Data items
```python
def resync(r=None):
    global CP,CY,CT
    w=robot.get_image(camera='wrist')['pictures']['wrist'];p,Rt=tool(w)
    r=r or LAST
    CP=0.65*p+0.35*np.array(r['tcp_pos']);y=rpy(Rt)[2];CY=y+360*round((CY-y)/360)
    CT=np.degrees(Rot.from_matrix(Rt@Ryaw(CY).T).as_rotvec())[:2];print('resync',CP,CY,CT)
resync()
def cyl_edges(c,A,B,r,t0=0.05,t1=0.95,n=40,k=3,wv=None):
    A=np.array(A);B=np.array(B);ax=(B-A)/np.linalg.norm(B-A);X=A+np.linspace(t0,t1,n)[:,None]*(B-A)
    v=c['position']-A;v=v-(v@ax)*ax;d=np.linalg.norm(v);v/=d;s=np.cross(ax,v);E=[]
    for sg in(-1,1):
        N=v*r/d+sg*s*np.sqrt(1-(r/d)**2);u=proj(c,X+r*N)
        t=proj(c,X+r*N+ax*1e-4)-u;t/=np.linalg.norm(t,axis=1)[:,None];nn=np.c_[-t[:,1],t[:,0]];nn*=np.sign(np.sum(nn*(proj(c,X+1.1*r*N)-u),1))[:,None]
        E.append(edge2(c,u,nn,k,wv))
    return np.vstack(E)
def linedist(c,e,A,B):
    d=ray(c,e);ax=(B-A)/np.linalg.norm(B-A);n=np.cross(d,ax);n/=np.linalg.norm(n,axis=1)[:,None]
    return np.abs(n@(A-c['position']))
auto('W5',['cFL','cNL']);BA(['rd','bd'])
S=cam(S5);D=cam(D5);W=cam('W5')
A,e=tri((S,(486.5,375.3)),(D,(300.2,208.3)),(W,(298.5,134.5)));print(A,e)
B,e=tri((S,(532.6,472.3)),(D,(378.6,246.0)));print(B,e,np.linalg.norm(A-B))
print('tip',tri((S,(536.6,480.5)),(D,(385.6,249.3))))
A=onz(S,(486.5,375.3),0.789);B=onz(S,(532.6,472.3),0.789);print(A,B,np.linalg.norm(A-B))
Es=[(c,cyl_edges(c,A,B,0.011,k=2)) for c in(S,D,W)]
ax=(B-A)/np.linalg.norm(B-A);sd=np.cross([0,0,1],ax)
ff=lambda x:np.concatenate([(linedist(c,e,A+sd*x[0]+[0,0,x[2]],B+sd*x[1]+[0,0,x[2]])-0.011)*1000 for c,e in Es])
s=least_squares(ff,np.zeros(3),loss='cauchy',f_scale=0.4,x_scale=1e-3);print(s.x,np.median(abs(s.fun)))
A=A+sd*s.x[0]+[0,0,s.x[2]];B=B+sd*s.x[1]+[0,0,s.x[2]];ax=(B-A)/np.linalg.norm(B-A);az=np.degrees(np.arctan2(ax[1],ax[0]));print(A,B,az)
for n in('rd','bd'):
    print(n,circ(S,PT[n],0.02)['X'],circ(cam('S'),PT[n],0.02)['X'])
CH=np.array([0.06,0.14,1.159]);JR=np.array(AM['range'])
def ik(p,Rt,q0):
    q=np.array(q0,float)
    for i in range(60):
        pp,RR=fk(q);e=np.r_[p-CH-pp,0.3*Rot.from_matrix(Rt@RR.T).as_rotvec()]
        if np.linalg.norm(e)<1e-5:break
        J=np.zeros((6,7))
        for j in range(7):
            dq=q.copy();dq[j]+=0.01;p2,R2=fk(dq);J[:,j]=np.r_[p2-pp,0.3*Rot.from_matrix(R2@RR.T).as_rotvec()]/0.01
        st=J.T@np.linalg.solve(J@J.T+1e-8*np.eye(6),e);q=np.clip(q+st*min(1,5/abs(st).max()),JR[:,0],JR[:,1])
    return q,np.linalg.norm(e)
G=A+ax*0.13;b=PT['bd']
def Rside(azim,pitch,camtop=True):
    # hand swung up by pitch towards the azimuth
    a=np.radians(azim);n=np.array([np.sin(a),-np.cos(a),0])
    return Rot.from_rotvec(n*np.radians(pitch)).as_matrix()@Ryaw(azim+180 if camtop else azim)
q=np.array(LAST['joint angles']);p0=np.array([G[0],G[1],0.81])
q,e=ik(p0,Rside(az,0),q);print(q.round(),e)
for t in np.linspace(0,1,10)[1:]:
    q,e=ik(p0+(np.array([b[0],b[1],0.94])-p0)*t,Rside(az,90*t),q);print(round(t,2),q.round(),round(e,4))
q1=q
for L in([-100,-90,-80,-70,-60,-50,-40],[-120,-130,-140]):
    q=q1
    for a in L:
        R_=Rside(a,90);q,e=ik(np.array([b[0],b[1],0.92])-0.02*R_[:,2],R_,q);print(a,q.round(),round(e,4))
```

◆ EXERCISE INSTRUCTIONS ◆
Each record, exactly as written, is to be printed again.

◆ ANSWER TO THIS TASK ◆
```python
def resync(r=None):
    global CP,CY,CT
    w=robot.get_image(camera='wrist')['pictures']['wrist'];p,Rt=tool(w)
    r=r or LAST
    CP=0.65*p+0.35*np.array(r['tcp_pos']);y=rpy(Rt)[2];CY=y+360*round((CY-y)/360)
    CT=np.degrees(Rot.from_matrix(Rt@Ryaw(CY).T).as_rotvec())[:2];print('resync',CP,CY,CT)
resync()
def cyl_edges(c,A,B,r,t0=0.05,t1=0.95,n=40,k=3,wv=None):
    A=np.array(A);B=np.array(B);ax=(B-A)/np.linalg.norm(B-A);X=A+np.linspace(t0,t1,n)[:,None]*(B-A)
    v=c['position']-A;v=v-(v@ax)*ax;d=np.linalg.norm(v);v/=d;s=np.cross(ax,v);E=[]
    for sg in(-1,1):
        N=v*r/d+sg*s*np.sqrt(1-(r/d)**2);u=proj(c,X+r*N)
        t=proj(c,X+r*N+ax*1e-4)-u;t/=np.linalg.norm(t,axis=1)[:,None];nn=np.c_[-t[:,1],t[:,0]];nn*=np.sign(np.sum(nn*(proj(c,X+1.1*r*N)-u),1))[:,None]
        E.append(edge2(c,u,nn,k,wv))
    return np.vstack(E)
def linedist(c,e,A,B):
    d=ray(c,e);ax=(B-A)/np.linalg.norm(B-A);n=np.cross(d,ax);n/=np.linalg.norm(n,axis=1)[:,None]
    return np.abs(n@(A-c['position']))
auto('W5',['cFL','cNL']);BA(['rd','bd'])
S=cam(S5);D=cam(D5);W=cam('W5')
A,e=tri((S,(486.5,375.3)),(D,(300.2,208.3)),(W,(298.5,134.5)));print(A,e)
B,e=tri((S,(532.6,472.3)),(D,(378.6,246.0)));print(B,e,np.linalg.norm(A-B))
print('tip',tri((S,(536.6,480.5)),(D,(385.6,249.3))))
A=onz(S,(486.5,375.3),0.789);B=onz(S,(532.6,472.3),0.789);print(A,B,np.linalg.norm(A-B))
Es=[(c,cyl_edges(c,A,B,0.011,k=2)) for c in(S,D,W)]
ax=(B-A)/np.linalg.norm(B-A);sd=np.cross([0,0,1],ax)
ff=lambda x:np.concatenate([(linedist(c,e,A+sd*x[0]+[0,0,x[2]],B+sd*x[1]+[0,0,x[2]])-0.011)*1000 for c,e in Es])
s=least_squares(ff,np.zeros(3),loss='cauchy',f_scale=0.4,x_scale=1e-3);print(s.x,np.median(abs(s.fun)))
A=A+sd*s.x[0]+[0,0,s.x[2]];B=B+sd*s.x[1]+[0,0,s.x[2]];ax=(B-A)/np.linalg.norm(B-A);az=np.degrees(np.arctan2(ax[1],ax[0]));print(A,B,az)
for n in('rd','bd'):
    print(n,circ(S,PT[n],0.02)['X'],circ(cam('S'),PT[n],0.02)['X'])
CH=np.array([0.06,0.14,1.159]);JR=np.array(AM['range'])
def ik(p,Rt,q0):
    q=np.array(q0,float)
    for i in range(60):
        pp,RR=fk(q);e=np.r_[p-CH-pp,0.3*Rot.from_matrix(Rt@RR.T).as_rotvec()]
        if np.linalg.norm(e)<1e-5:break
        J=np.zeros((6,7))
        for j in range(7):
            dq=q.copy();dq[j]+=0.01;p2,R2=fk(dq);J[:,j]=np.r_[p2-pp,0.3*Rot.from_matrix(R2@RR.T).as_rotvec()]/0.01
        st=J.T@np.linalg.solve(J@J.T+1e-8*np.eye(6),e);q=np.clip(q+st*min(1,5/abs(st).max()),JR[:,0],JR[:,1])
    return q,np.linalg.norm(e)
G=A+ax*0.13;b=PT['bd']
def Rside(azim,pitch,camtop=True):
    # hand swung up by pitch towards the azimuth
    a=np.radians(azim);n=np.array([np.sin(a),-np.cos(a),0])
    return Rot.from_rotvec(n*np.radians(pitch)).as_matrix()@Ryaw(azim+180 if camtop else azim)
q=np.array(LAST['joint angles']);p0=np.array([G[0],G[1],0.81])
q,e=ik(p0,Rside(az,0),q);print(q.round(),e)
for t in np.linspace(0,1,10)[1:]:
    q,e=ik(p0+(np.array([b[0],b[1],0.94])-p0)*t,Rside(az,90*t),q);print(round(t,2),q.round(),round(e,4))
q1=q
for L in([-100,-90,-80,-70,-60,-50,-40],[-120,-130,-140]):
    q=q1
    for a in L:
        R_=Rside(a,90);q,e=ik(np.array([b[0],b[1],0.92])-0.02*R_[:,2],R_,q);print(a,q.round(),round(e,4))
```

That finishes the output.